Asiento, aunque mi mente está en otra parte.

«Vaya. ¿Y yo quejándome de los videojuegos de la academia?» Pienso. «Esto es como uno de esos juegos de ritmo de las salas de arcade, pero en 3D y con un presupuesto del tamaño de una Noctara pequeña. ¡Es genial!».

El pánico retrocede, reemplazado por la familiar emoción de la competición. Esto es un juego. Y los juegos de ritmo son lo mío.

La esfera cobra vida. Una simple secuencia de luces rojas y azules aparece, acompañada de tonos claros. Sencillo. Muevo los mandos, interceptando cada nota con facilidad. Bip, bop, bip. Me siento ridícula. Pero entonces, la cosa cambia. La velocidad aumenta. Los patrones se vuelven más complejos, series de notas asimétricas, cambios de tempo abruptos. Ya no son solo luces; son acordes, arpegios, secuencias que parecen sacadas de un solo de Frank Zappa.

Me olvido del técnico. Me olvido de dónde estoy. Mi cerebro de músico se activa. Entro en la zona. Ya no estoy reaccionando; estoy improvisando. Mis manos se mueven por puro instinto, mis reflejos adelantándose a la aparición de las notas, prediciendo la lógica caótica de la composición. Estoy tocando. Estoy componiendo una respuesta a la canción de la esfera. Es una danza. Mis manos vuelan, un torbellino de movimiento preciso, y durante un minuto entero, no fallo una sola nota. Siento la euforia de un solo perfecto, el éxtasis del control absoluto sobre la melodía.

Y entonces, todo se detiene. Miro al otro lado del cristal. El técnico me mira, primero con una expresión de pura sorpresa. Luego teclea algo en su consola, y su expresión cambia a algo que identifico como… alarma. Llama a alguien por su comunicador, su voz demasiado baja para que la oiga. Definitivamente no es la reacción de alguien que acaba de ver a un jugador sacar la puntuación más alta. Es la reacción de alguien que acaba de ver a la tostadora empezar a hablar en latín.

La segunda prueba es la "Entrevista de Perfil Armónico". Suena increíblemente pretencioso. Me llevan a una oficina minimalista, de paredes grises y un único sofá. El hombre que me espera es de mediana edad, con una barba cuidada y unos ojos amables que parecen analizar cada uno de mis microgestos. Irradia una calma de psicólogo. Intento no derrumbarme.
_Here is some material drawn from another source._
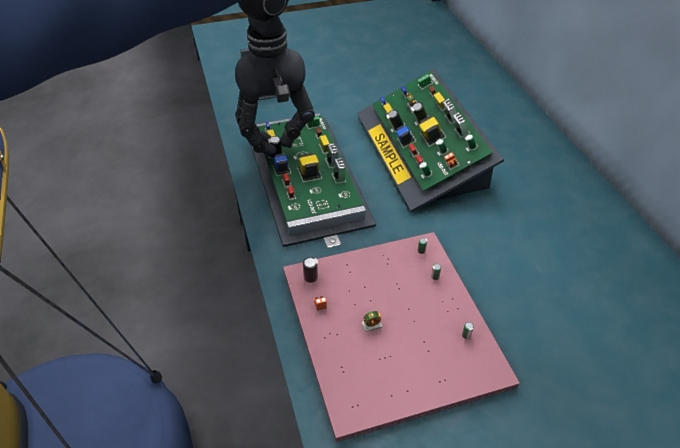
«Hola, Helena. Siéntate, por favor. Solo quiero charlar un poco sobre tu relación con la música», dice con una sonrisa tranquilizadora.

Intento devolver la sonrisa. Creo que el resultado es más bien una mueca de terror.
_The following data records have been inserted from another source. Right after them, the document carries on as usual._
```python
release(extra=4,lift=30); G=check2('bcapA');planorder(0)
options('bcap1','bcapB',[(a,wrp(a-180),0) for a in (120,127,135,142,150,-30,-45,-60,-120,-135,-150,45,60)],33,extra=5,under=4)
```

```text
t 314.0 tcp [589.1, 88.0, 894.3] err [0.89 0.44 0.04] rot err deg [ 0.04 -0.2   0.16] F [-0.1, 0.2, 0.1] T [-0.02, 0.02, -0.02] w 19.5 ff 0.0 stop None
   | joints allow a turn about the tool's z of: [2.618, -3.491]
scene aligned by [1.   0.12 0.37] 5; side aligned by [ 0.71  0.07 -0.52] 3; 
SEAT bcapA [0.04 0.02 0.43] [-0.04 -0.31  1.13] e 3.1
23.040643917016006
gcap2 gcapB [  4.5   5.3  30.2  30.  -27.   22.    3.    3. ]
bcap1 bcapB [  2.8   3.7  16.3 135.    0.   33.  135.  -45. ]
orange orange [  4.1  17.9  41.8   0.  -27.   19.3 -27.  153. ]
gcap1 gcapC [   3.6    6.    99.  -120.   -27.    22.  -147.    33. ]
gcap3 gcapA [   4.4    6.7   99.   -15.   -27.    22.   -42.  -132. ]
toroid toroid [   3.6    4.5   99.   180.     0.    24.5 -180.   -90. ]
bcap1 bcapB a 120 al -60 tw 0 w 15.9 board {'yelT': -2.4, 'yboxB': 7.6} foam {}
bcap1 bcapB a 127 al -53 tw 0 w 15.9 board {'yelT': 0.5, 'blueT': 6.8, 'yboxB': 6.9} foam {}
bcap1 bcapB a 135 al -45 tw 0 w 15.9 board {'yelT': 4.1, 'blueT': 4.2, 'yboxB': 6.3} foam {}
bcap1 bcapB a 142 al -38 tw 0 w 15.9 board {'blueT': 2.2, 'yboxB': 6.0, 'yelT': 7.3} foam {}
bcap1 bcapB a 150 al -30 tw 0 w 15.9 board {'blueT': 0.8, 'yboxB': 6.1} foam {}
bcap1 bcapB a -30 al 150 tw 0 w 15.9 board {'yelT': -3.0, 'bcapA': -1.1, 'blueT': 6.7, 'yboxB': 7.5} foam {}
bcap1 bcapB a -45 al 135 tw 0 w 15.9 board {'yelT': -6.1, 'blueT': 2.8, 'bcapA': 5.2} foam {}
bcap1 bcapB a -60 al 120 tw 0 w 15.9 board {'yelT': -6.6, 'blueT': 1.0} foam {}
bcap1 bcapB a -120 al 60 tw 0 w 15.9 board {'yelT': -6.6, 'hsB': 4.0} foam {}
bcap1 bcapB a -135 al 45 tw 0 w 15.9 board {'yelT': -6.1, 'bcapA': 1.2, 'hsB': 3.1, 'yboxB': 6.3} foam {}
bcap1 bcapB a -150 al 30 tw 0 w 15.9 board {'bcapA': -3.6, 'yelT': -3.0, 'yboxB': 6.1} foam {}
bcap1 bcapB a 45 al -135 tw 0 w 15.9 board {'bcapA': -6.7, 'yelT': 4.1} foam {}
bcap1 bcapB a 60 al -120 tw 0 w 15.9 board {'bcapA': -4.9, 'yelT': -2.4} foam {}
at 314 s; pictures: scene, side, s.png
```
Pero sus preguntas son... extrañas. No me pregunta por mis influencias, ni por mi técnica. Me pregunta cosas que nunca nadie me había preguntado.

«Helena, cuando tocas, cuando estás realmente... dentro de la canción, ¿sientes la música solo en tus oídos, o... en algún otro lugar?», pregunta, inclinándose un poco. «¿Quizás en tus huesos? ¿El aire a tu alrededor?».